Dive Brief:
- RXBAR laid off 40 employees last week — about 20% of its staff, according to Crain's Chicago Business. The layoffs come at the end of a strong year for RXBAR and just as the company announced its initial expansion into UK markets.
- "While RXBAR continues to see excellent market performance, we are proactively engaging in a reorganization to better support our business objectives in 2019 and beyond," an RXBAR spokeswoman told Crain's Chicago Business. "The brand is extremely healthy. Nielsen data shows that our retail sales have more than doubled this year."

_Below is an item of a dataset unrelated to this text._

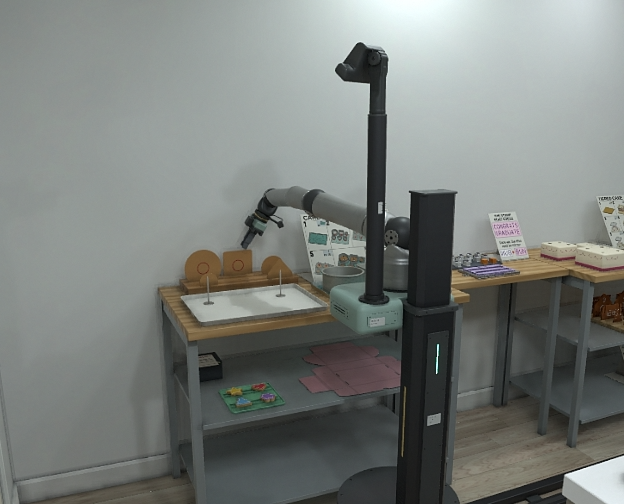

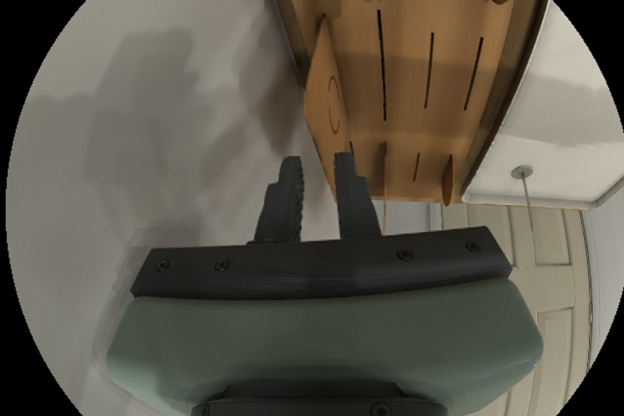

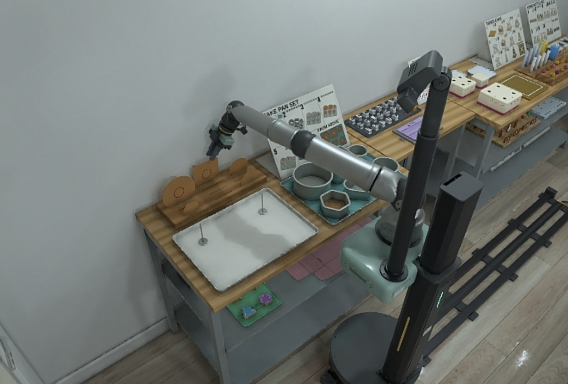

- RXBAR CEO Peter Rahal said he sold to Kellogg in part because he felt the company shared his commitment to existing employees, according to NOSH. The strong growth for RXBAR intersects with Kellogg’s Project K, a multi-year effort to cut costs and focus on efficient operations.
Dive Insight:
Employees were caught by surprise last week when RXBAR laid off 40 people, Nosh reported. The company explained the layoffs were necessary as part of an ongoing reorganization, but they come at an unlikely time.
One year ago, Kellogg acquired the clean-label protein bar brand for $600 million. RXBAR moved into a new headquarters building to accommodate growth, which has been substantial during the past year. Kellogg's sluggish earnings have been largely boosted by RXBAR. The company also announced it is launching in the UK.
The growth at RXBAR comes amid a few tough years at Kellogg. Cereal sales have been down and the company launched Project K — a planned four-year initiative for cost savings — in 2013. Job cuts have been a part of that initiative, including last year when Kellogg eliminated 250 jobs from its North American business.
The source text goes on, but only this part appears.